¿Han empezado ya las represalias?

El pasado sábado 21 de este mes de julio y según fuentes oficiales reconocían haber publicado “por error” un Real Decreto de Presidencia del Gobierno, en el que conferían a don Juan Carlos “la representación de España” en los actos de la toma de posesión del presidente de Colombia.

Como ha venido haciendo desde que abdicó y su hijo se convirtió en Jefe del Estado.

En enero de 2016 viajó a Guatemala para asistir a la investidura del Presidente Morales. Desde ese día no ha parado de representar a España, al Rey y al Gobierno. El 30 de abril, viajó a Suecia con doña Sofía para sustituir a su hijo en el cumpleaños del rey Carlos Gustavo.

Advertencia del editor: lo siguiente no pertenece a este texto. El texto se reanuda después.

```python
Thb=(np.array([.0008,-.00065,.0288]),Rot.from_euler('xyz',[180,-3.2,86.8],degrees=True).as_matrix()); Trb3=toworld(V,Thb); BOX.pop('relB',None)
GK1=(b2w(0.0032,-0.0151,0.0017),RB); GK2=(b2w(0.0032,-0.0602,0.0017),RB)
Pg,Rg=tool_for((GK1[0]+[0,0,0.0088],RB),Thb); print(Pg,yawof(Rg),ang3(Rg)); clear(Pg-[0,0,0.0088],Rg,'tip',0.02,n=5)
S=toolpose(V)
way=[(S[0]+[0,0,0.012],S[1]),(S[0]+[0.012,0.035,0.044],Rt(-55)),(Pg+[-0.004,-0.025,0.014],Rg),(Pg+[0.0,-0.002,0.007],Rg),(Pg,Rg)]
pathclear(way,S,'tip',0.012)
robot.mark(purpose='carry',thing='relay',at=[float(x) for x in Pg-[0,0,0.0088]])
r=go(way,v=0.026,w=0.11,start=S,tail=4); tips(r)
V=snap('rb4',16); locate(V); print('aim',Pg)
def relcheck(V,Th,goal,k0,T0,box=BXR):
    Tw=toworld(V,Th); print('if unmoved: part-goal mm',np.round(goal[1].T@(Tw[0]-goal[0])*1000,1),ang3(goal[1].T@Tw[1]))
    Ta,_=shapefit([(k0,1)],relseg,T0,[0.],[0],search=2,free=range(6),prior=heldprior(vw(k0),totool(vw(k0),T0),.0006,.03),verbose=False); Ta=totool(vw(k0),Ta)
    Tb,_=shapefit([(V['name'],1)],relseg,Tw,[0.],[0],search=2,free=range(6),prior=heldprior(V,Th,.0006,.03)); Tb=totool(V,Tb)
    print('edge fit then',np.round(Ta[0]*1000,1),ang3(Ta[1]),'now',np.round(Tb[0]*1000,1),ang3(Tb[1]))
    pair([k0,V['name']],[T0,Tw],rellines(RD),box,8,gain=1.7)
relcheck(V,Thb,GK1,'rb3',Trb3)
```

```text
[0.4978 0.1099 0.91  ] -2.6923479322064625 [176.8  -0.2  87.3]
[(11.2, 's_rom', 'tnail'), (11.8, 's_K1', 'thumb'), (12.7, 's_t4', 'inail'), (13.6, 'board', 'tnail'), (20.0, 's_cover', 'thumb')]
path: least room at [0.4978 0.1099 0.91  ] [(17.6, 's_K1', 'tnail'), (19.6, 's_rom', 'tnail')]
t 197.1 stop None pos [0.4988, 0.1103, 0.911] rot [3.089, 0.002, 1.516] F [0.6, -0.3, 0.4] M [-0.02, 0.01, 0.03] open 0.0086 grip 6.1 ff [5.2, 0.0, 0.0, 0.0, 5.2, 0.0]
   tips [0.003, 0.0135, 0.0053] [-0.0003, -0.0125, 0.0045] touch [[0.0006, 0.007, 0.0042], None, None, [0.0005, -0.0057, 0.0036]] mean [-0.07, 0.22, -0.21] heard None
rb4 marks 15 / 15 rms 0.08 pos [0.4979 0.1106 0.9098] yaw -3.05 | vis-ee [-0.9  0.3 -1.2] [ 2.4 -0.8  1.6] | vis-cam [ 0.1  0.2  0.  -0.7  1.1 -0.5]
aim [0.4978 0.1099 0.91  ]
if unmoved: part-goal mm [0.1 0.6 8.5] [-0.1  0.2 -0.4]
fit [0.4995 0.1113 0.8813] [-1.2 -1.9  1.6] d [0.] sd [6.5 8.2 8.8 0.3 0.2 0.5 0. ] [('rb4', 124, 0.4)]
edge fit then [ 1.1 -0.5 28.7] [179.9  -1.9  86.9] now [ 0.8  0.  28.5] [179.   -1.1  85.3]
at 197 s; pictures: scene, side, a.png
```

El 26 de junio, representó a España en la inauguración del nuevo Canal de Panamá. Y el 9 de julio asistió en Tucumán a la celebración del Bicentenario de la Independencia argentina. Y dentro de unas semanas, exactamente el 15 de agosto, tendría que estar en la República Dominicana donde Danilo Medina será investido como Presidente en Santo Domingo. Y luego vendría lo del nuevo Presidente de la Republica de México.

La nota gubernamental aclara que esa representación “no la ostentará el rey emérito”. Sin más explicaciones. Cierto es que tampoco los españoles la necesitan. Hay que ser tonto para no reconocer los motivos de tan radical anulación.

¿Han empezado ya las represalias por las declaraciones de Corinna en las que tan mal parado queda el ex soberano? Cierto es que no se encuentra en las mejores circunstancias para representar no ya a la Corona o al Gobierno de España sino para representarse él con un mínimo de dignidad.

Se desconoce si la decisión de anular el Real Decreto de representación ha salido de la Zarzuela o de La Moncloa. Aunque el gobierno, para proteger y defender la Institución, declaró que el escándalo Corinna no afecta para nada a Felipe. Ellos saben que le afecta ¡y de que manera! Primero, como hijo; segundo, como Jefe de la Familia; tercero, como Jefe del Estado.

Esta pasada semana, Pilar Urbano, en crónica en El Español, apuntaba una serie de medidas que, a su juicio, debería aplicar contra su padre, tales como apartarle del núcleo duro de la Familia Real que, como los lectores saben muy bien, está compuesto por don Juan Carlos y doña Sofía, Letizia, Felipe como Jefe y sus hijas Leonor y Sofía; retirarle el titulo de “rey emérito” y suprimir su despacho en el Palacio Real.

Lo del titulo, ya podía haberlo hecho en su día, como hizo la reina Juliana de los Países Bajos primero y su hija Beatriz posteriormente cuando abdicaron para tomar simplemente el de Princesa.

No se entiende que en una monarquía reinante existan dos reyes. Como tampoco que la Jefatura del Estado sea bicéfala, como aquí en España. Siempre he considerado que eso de “los reyes”, cuando se habla de Felipe y Letizia, no es correcto. Solo existe… el Rey. Ella es la consorte. No lo digo yo. Lo dijo en su día Doña Sofía: “Yo no tengo un estatus propio, como reina. El rey es él. Yo tengo un estatus como consorte del rey. Consorte, ese es mi estatus personal” (“La Reina”. Plaza y Janes 1996. Página 309). Mas claro imposible, estimada Letizia.